Martin Fowler has written about extending the idea of “technical debt” by including the concept of “interest”. Extra time spent on completing any given task compared with the time which would/might have been spent implementing that outcome on a cleaner system is effectively an “interest payment” on the “technical debt”. Noting an estimate of such an amount along with the elapsed time on each piece of work allows a relatively simple calculation of the total “interest payments”, and helps inform any decision to “pay off” the debt by refactoring, simplification, etc.

MF Bliki: EstimatedInterest

Another approach to estimation and velocity

Interesting thoughts from Mana at “Geek Diva”

Geek Diva: Finding our target velocity without black magic

Bulding smart teams

An interesting article, apparently based largely on the keynote from Agile 2008. Some clever stuff about estimation, averages, and the wisdom of crowds in the context of software development teams.

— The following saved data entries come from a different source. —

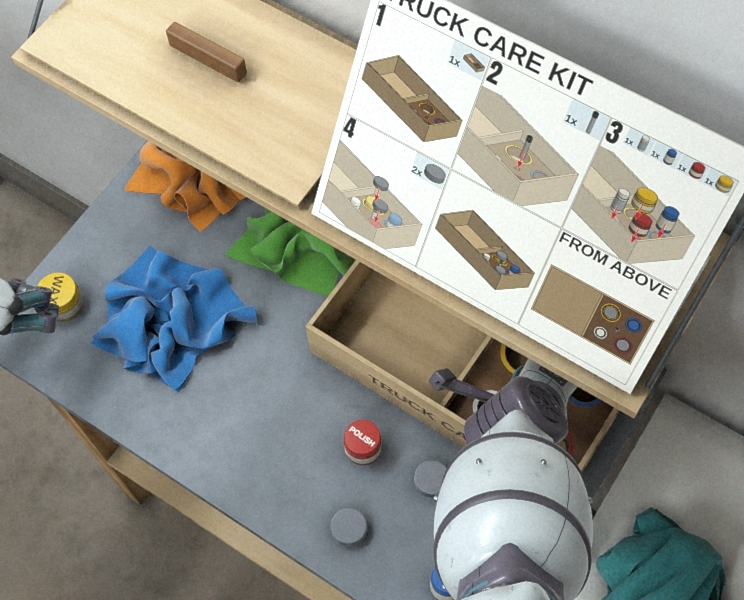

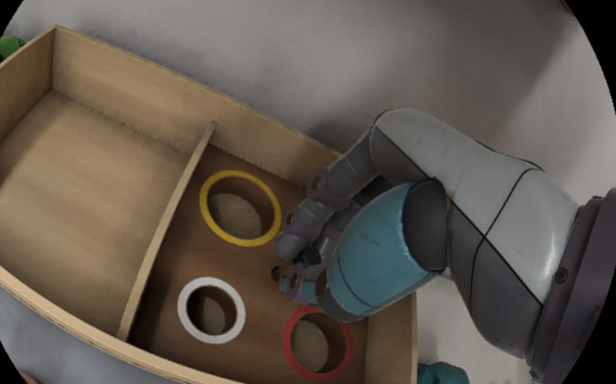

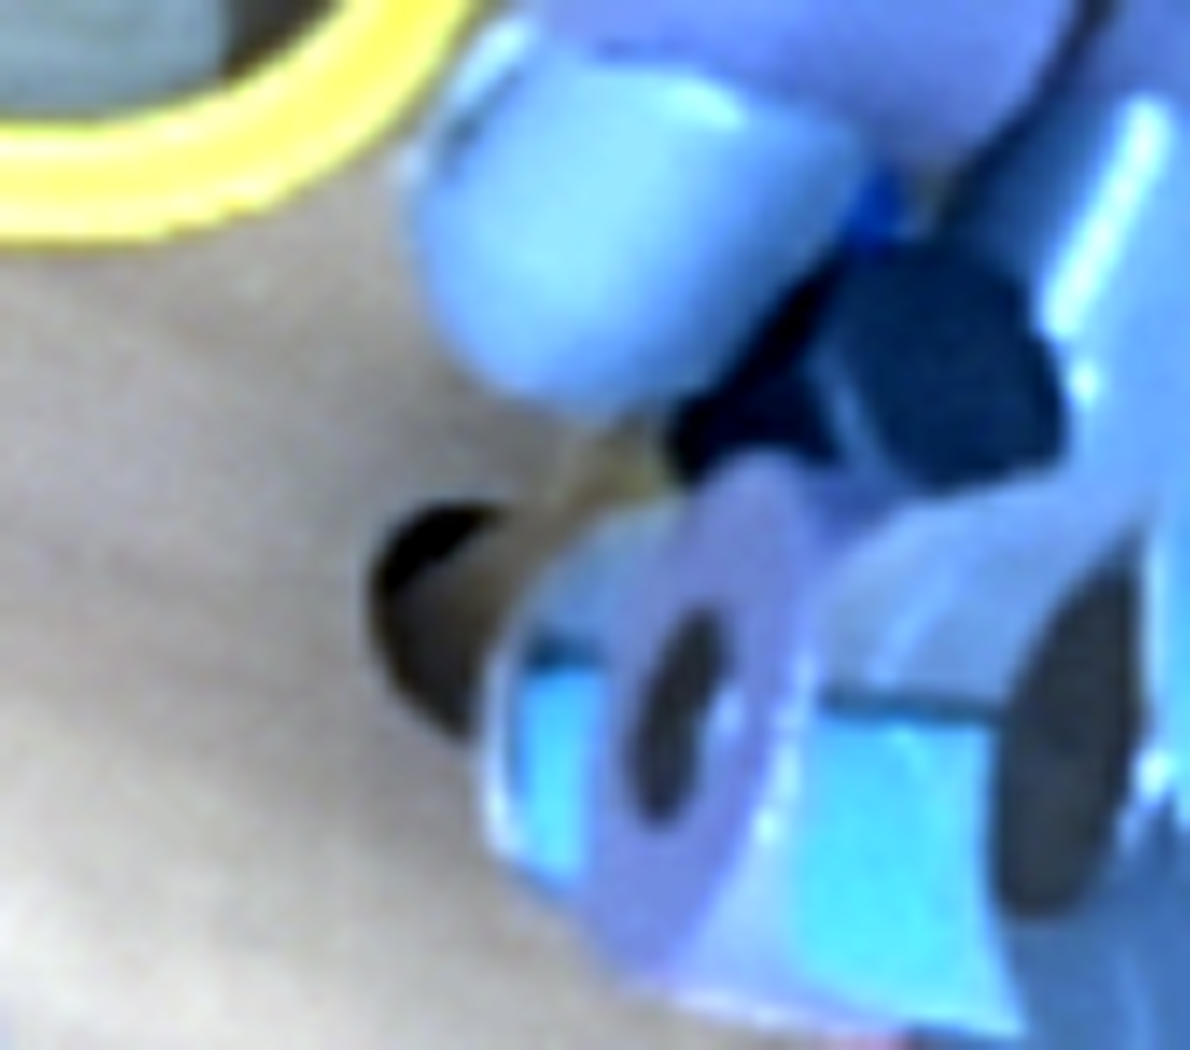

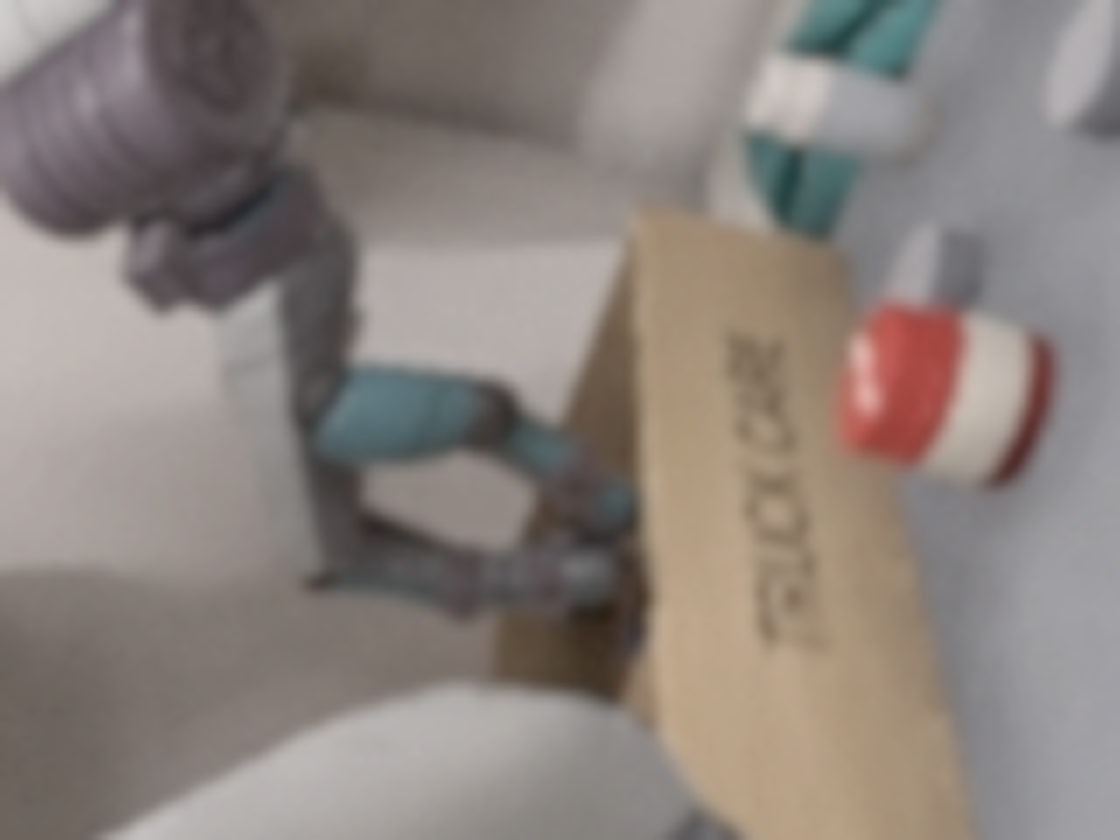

Gojko Adzic » Bulding smart teams

Software Estimates and the Parable of the Cave

Estimation is a hard but vital process. Maybe an interesting parable would help?

Software Estimates and the Parable of the Cave » “Hello World” – The SlickEdit Developer Blog

User Story Estimation Techniques

Back to InfoQ again for an extremely practical and useful guide to estimation. Now I just need to get the company comfortable with the idea of estimation at all :)

InfoQ: User Story Estimation Techniques

Notes from a Tool User

I have recently discovered a new blog to follow: “notes from a tool user”. The author, Mark Levison has plenty of opinions on agile software development.